Obi-Wan Kenobi/Anakin Skywalker | Darth Vader - 9,151 works
Obi-Wan Kenobi & Anakin Skywalker | Darth Vader - 8,715 works
Poe Dameron/Finn - 8,670 works
CC-224 | Cody/Obi-Wan Kenobi - 6,868 works
Leia Organa/Han Solo - 6,733 works
Anakin Skywalker | Darth Vader & Ahsoka Tano - 5,105 works
Cassian Andor/Jyn Erso - 4,910 works
As you can see, this paints a very different picture from the list above. By collapsing some of the relationships, it added nearly 5.5k works the #1 relationship, and 4k works to the #2 relationship (previously third). It also allowed the addition of 2 more M/F relationships (which are statistically about half as popular across all fandoms on AO3, even if the #1 on Star Wars is itself M/F), and 1 more platonic relationship.

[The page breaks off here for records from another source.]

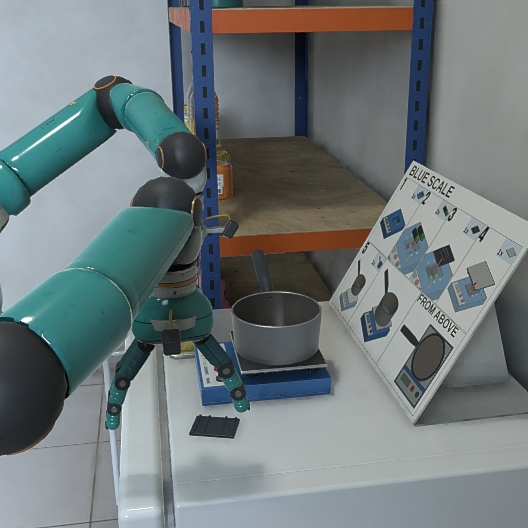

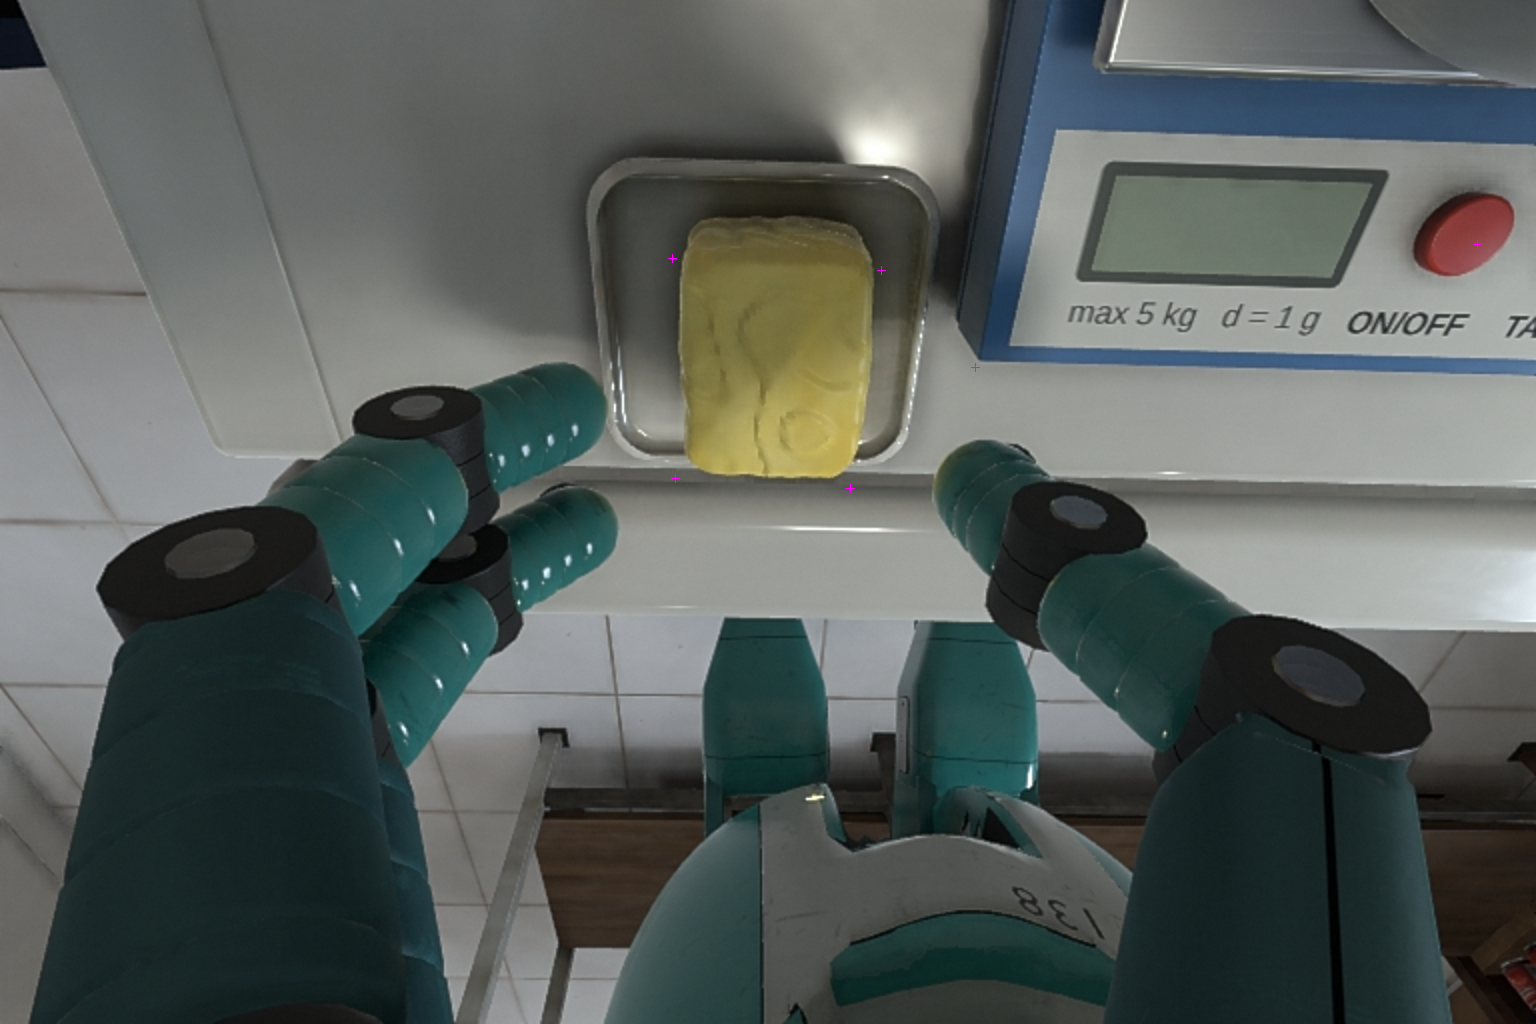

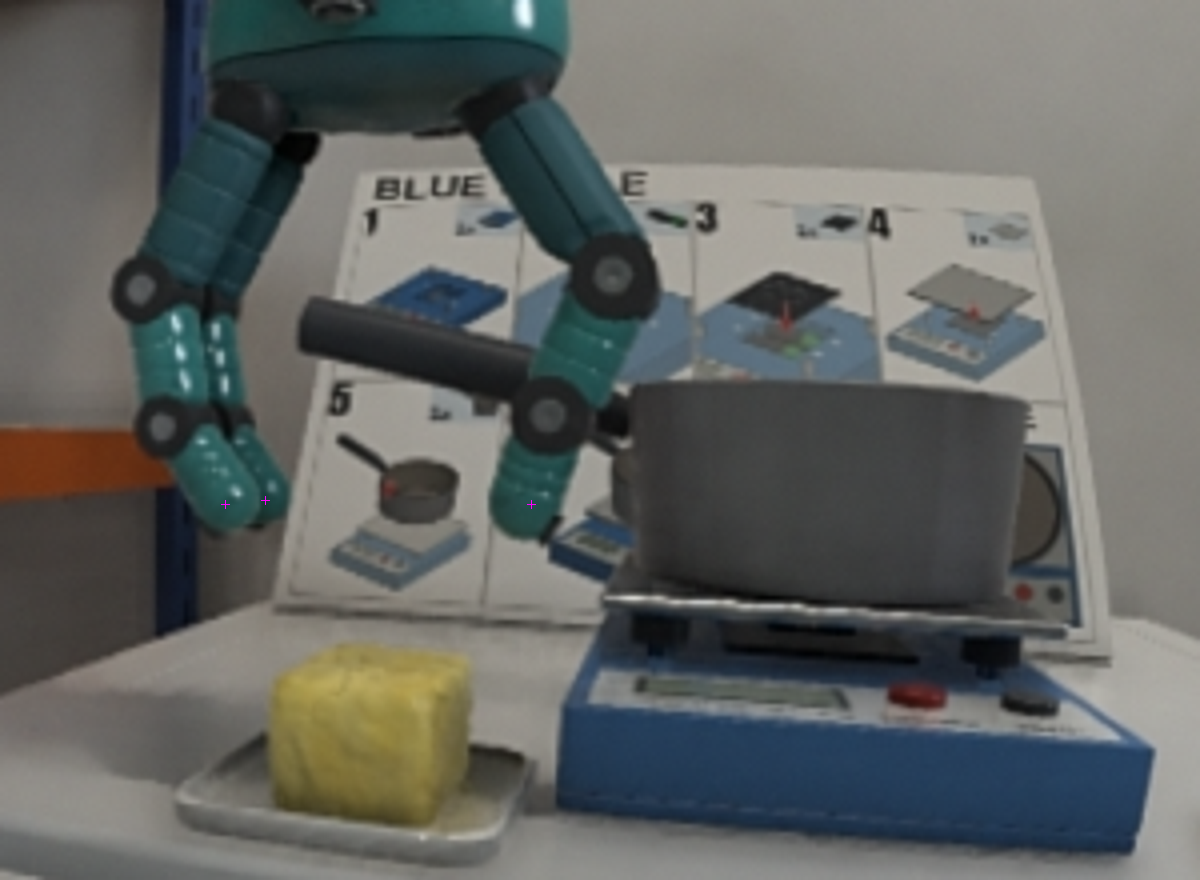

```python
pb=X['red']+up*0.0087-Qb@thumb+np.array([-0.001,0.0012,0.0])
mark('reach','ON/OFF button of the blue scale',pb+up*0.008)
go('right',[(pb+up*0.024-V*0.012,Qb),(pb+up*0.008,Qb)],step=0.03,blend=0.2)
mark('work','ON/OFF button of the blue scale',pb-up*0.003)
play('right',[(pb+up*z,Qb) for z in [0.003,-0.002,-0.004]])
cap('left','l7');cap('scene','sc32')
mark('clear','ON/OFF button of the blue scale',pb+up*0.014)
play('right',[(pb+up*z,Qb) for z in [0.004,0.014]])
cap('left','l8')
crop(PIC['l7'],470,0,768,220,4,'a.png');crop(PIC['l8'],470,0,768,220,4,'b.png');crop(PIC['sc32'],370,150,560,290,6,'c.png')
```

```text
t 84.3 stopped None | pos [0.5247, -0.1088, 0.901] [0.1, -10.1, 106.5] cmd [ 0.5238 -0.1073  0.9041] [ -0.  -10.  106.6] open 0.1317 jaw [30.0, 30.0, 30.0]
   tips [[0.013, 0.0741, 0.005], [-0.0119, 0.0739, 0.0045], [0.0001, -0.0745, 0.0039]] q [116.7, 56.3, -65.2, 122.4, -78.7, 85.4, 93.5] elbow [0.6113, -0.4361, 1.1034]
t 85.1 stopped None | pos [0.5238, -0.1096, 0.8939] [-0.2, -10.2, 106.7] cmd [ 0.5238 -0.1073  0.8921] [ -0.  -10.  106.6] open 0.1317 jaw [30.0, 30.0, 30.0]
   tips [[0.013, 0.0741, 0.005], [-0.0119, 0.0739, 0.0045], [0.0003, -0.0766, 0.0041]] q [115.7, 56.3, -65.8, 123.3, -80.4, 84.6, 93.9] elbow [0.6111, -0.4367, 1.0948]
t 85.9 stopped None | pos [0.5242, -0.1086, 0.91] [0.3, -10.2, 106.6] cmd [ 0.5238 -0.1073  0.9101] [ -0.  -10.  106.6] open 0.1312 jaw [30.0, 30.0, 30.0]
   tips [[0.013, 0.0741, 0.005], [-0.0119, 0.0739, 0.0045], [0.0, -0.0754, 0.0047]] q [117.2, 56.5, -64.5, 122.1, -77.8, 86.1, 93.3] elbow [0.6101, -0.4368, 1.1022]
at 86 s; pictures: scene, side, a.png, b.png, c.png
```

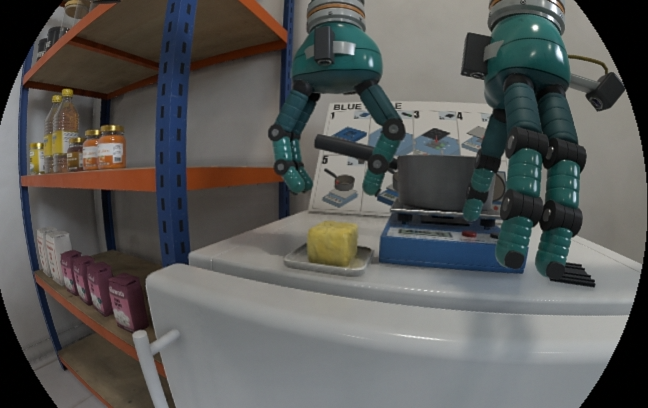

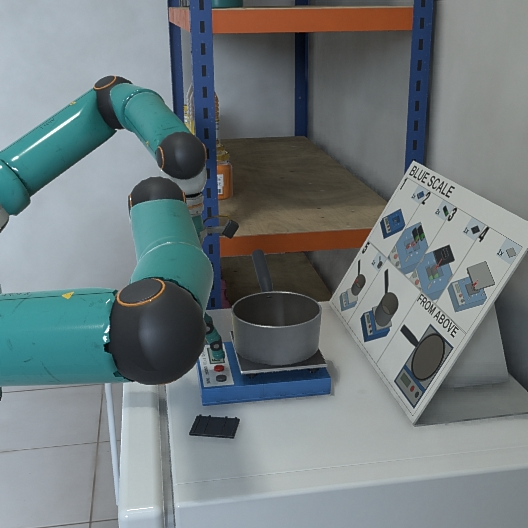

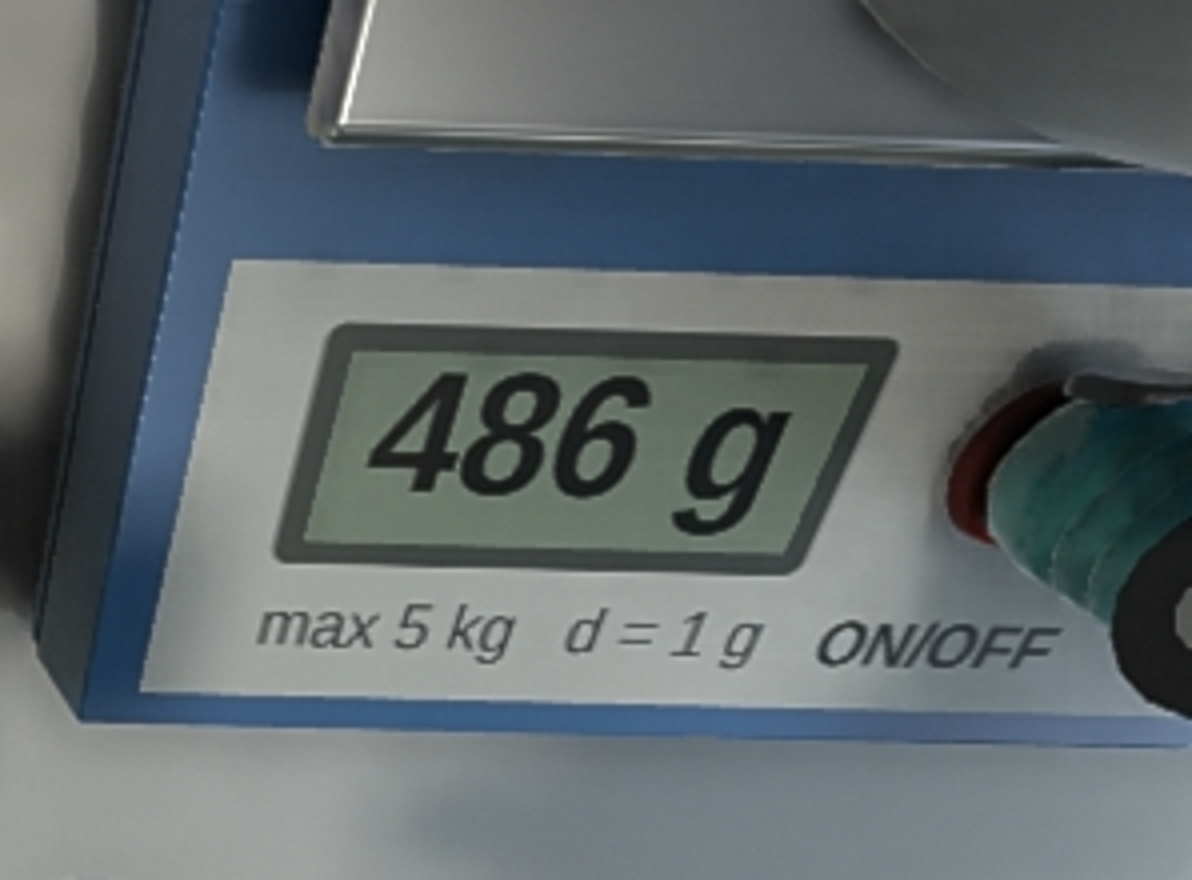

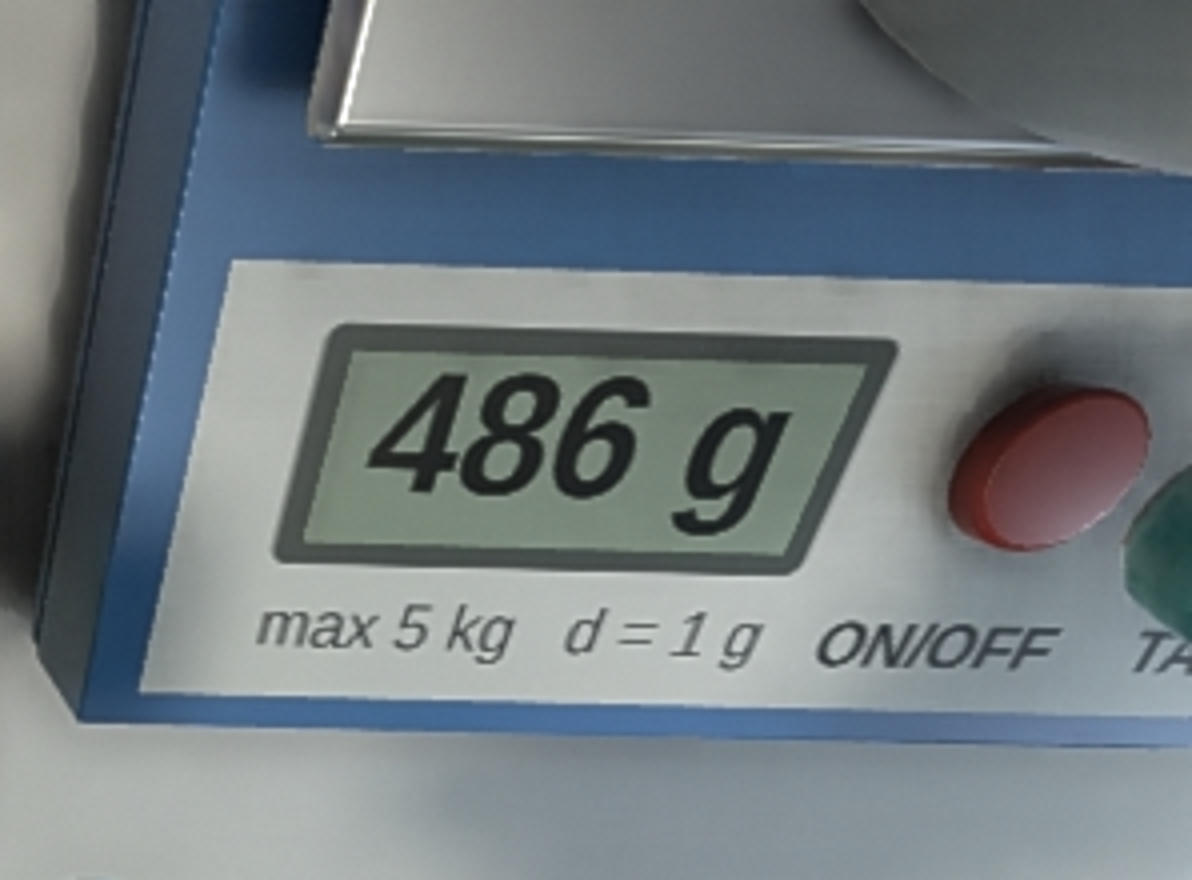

I must say, that I am surprised by one thing: Luke Skywalker is no where on either list. I didn't include which characters are the top 10 most tagged in the Star Wars fandom, but Luke is absolutely on there (By the way, the most tagged character is Obi-Wan Kenobi, surprising absolutely no one).
If anyone can point me to a relationship in the Star Wars fandom on AO3 that should be included on this list instead of any of the ones I have listed, I would be glad to update this, but for now, this appears to be the most accurate.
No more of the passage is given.